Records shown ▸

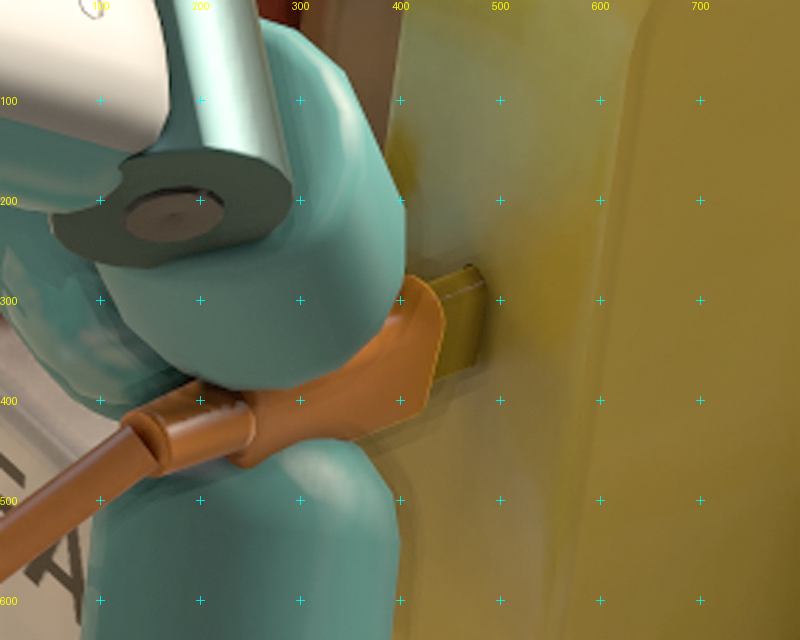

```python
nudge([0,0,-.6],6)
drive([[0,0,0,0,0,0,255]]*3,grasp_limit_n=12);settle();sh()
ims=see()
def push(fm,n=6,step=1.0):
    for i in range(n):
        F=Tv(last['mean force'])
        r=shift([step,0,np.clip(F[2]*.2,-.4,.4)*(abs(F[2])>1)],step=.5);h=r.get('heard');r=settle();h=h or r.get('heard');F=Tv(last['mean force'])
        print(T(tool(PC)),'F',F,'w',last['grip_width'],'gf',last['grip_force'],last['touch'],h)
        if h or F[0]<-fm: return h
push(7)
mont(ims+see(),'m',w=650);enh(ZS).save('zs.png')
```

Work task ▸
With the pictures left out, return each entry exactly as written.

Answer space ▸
```python
nudge([0,0,-.6],6)
drive([[0,0,0,0,0,0,255]]*3,grasp_limit_n=12);settle();sh()
ims=see()
def push(fm,n=6,step=1.0):
    for i in range(n):
        F=Tv(last['mean force'])
        r=shift([step,0,np.clip(F[2]*.2,-.4,.4)*(abs(F[2])>1)],step=.5);h=r.get('heard');r=settle();h=h or r.get('heard');F=Tv(last['mean force'])
        print(T(tool(PC)),'F',F,'w',last['grip_width'],'gf',last['grip_force'],last['touch'],h)
        if h or F[0]<-fm: return h
push(7)
mont(ims+see(),'m',w=650);enh(ZS).save('zs.png')
```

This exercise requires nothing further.